Natürlich könnten sich die Ausstellungsmacher um den Kurator Daniel Tyradellis herausreden, die Schau sei eben keine reine Kabbala-Ausstellung. Vielmehr gelte es, das Phänomen Zeichen in einer Art Ausstellungs-Essay zu umspielen. So flimmert auf einer Großbildleinwand Graf Zahl aus der Sesamstraße. Ein Themenraum widmet sich dem Bankwesen, das ja schließlich auch irgendwie mit Zahlen zu tun hat. Einen Mathematikraum gibt es, wo man erfährt, dass ein Zahlenkünstler einmal seiner Frau ein Ballkleid mit einem mathematischen Muster schenkte. Und weil die hebräische Schrift nur aus Konsonanten besteht, befindet man sich plötzlich unter einer Art Lautsprecherdusche, aus der ein Jandl-Gedicht ohne Konsonanten tönt. Toll: Alles hängt mit allem zusammen. Wenn einem das zu Kopfe steigt, kann man sich im Raum mit dem Namen „Sprechzimmer“ mit knallharten Verschwörungstheorien um die Zahl 23 laben und erfahren, dass auch Psychotiker gerne mit Zahlen spielen.

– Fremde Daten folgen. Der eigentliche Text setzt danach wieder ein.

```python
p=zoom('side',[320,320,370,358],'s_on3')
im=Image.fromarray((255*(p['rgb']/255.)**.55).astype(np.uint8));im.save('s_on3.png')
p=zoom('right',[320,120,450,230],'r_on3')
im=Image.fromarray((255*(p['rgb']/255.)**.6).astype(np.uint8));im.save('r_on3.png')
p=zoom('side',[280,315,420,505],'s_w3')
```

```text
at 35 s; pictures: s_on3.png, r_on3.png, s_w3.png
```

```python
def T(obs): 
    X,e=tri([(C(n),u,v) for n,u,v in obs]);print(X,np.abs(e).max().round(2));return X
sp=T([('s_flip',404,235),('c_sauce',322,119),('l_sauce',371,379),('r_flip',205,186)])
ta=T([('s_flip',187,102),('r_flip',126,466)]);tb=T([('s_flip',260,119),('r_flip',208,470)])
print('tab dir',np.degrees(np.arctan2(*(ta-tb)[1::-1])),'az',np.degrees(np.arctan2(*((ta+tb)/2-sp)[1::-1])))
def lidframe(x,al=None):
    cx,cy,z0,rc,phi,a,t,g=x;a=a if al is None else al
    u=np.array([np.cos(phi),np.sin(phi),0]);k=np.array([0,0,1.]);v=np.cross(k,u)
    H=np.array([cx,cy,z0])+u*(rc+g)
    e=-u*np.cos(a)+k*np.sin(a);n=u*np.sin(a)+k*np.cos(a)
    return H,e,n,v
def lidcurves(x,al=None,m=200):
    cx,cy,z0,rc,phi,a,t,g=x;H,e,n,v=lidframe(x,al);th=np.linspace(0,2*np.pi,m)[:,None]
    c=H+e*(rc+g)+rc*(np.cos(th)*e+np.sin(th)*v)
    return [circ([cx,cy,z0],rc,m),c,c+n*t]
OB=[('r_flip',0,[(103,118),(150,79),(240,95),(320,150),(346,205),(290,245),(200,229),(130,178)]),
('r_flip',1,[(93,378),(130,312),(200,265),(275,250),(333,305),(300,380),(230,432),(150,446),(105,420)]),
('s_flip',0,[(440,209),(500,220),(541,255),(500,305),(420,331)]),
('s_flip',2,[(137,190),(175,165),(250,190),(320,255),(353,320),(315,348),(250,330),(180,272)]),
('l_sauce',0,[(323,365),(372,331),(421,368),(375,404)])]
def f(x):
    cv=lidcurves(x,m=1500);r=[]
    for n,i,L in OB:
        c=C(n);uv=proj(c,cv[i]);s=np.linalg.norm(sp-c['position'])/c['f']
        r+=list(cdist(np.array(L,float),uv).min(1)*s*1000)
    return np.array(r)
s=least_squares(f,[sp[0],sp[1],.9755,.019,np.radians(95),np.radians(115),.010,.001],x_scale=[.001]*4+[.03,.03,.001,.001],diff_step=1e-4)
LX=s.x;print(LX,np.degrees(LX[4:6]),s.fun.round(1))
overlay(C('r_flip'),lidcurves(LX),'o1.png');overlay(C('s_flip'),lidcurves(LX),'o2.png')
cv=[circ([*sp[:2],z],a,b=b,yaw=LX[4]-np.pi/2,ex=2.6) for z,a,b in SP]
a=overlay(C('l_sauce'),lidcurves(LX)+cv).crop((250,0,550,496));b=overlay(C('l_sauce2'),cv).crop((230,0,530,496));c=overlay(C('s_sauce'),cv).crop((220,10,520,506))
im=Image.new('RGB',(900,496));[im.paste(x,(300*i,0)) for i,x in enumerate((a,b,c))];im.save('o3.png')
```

Im Ausstellungskatalog liest man Genaueres zur Sekte der „Kabbalisten“, die von sich reden macht, seitdem sie Integrationsfiguren wie Madonna oder Britney Spears angeworben hat: Der israelische Autor Buaz Huss analysiert einen Madonna-Clip als „postmodernen Metatext“ mit „kabbalistischen Signifikanten als Teil einer Bricolage“ und freut sich, dass in der Kabbala-Sekte die „jüdische Mystik“ wieder „an die Oberfläche gekommen“ sei: „in einem neuen, postmodernen Gewand“. Der Aufsatz liest sich als erschreckend naive Blaupause der Ausstellung.

Die Sekte der neuen „Kabbalisten“ propagiert das Offenlegen der Jahrtausende gehüteten kabbalistischen Geheimnisse im „New Age“, im „Wassermann-Zeitalter“. Die Ausstellung „10+5=Gott“ suggeriert die mediale All-Verfügbarkeit von Erkenntnissen, die einst Resultat langjähriger Studien und Übungen waren. Aber die Schrift Gottes, das lehrt die Kabbala als Erstes, sie ist kein Einmaleins.

„10+5=Gott. Die Macht der Zeichen“ im Berliner Jüdischen Museum. Bis 27. Juni. Katalog 24,90 Euro.